Kala mengernyitkan wajahnya. "Nggak kok, Pa. Baik-baik aja."
"Kemarin begadang?" Kali ini Ariana ikut menimpali sembari ia meletakkan beberapa helai roti ke atas piring semua orang yang ada di meja makan.
"Nggak kok, Ma. Kala kecapekan aja kayaknya, soalnya udah lama nggak pernah olahraga kan. Eh, kemarin diajak Diandra lari pagi."

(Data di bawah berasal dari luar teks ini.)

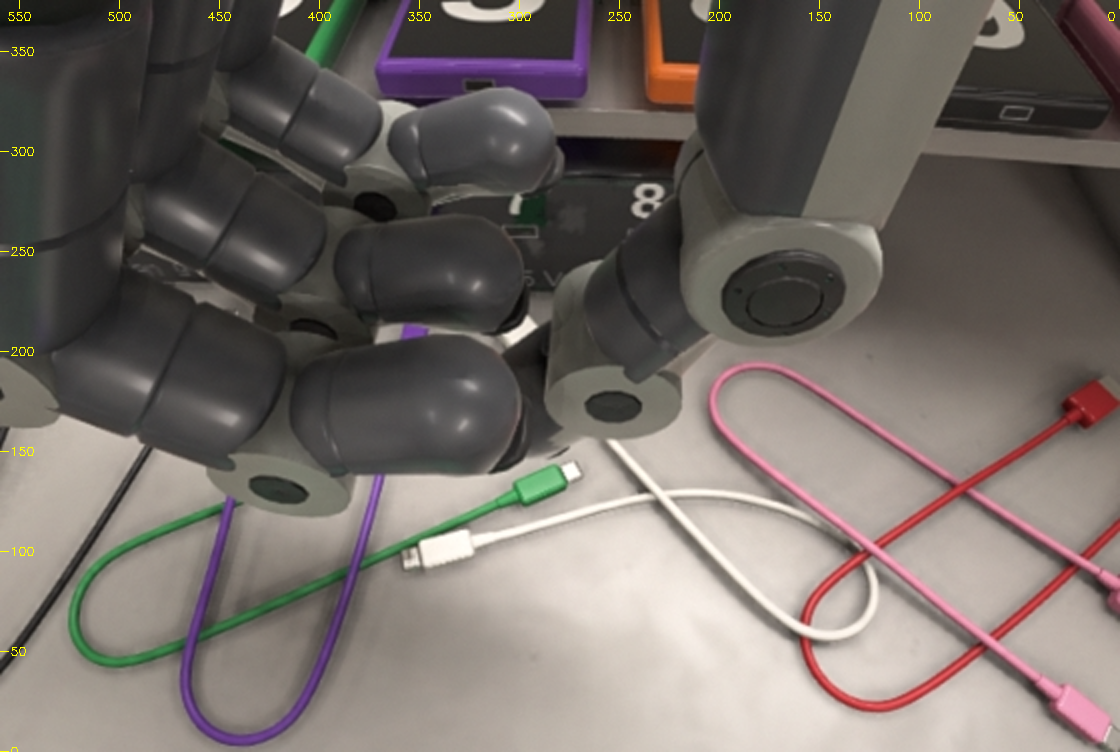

Mama hanya mengangguk. "Kaget tu badan, makanya sering gerak." Juna ikut berkomentar. Kemudian Kala melirik ke arah Jian, lelaki itu masih setia dengan buku bacaannya tidak berminat untuk melengkapi pembicaraan pagi ini.
Matanya menatap antusias roti selai cokelat yang berada di piringnya. "Selamat makan." Kala berucap sebelum menggigit rotinya.
***
Upacara dan terik matahari adalah perpaduan sempurna. Belum mulai saja, keringat sudah mulai bercucuran. Kala yang berada di barisan kedua merasa sinar matahari benar-benar menyengat kulitnya.
Pemimpin upacara sudah mengistirahatkan barisan, artinya saat ini komandan upacara tengah memberikan pidato. Kala hanya menunduk, kepalanya terasa sangat pusing terlebih ketika matahari benar-benar terasa di atas kepalanya. Tapi gadis itu berhasil untuk tidak tumbang selama upacara berjalan.
"Kal, lo demam? Muka lo merah banget, pucat juga." Diandra dengan cepat mensejajari Kala yang sudah melangkah pergi dari lapangan.
"Gue nggak apa-apa. Cuma pusing, dikit." Kala tidak berbohong ketika ia mengatakan jika kepalanya terasa pusing. Bahkan kini, ia melihat Diandra yang berada di depannya ada dua. "Gue mau duduk dulu, Di."
Cepat-cepat Diandra membantu Kala untuk menemukan tempat duduk. Setelah berhasil duduk, Kala memejamkan kedua matanya. Keringat dingin bercucuran pada pelipis dan sebagian tubuh Kala. Napasnya tersengal, seperti orang kelelahan.
"Kenapa?" Omar dan Chandra yang kebetulan lewat melihat Kala yang tengah kewalahan.
"Beliin minum, tolong." Diandra berucap panik, Omar lantas dengan sigap berlari menuju kantin.
"Ke UKS aja ya, gue bantuin."
Kala menggeleng, ia tidak bisa bersuara karena tenggorokannya terasa begitu kering. Beruntung, Omar datang membawa sekantong air mineral serta beberapa permen di dalamnya.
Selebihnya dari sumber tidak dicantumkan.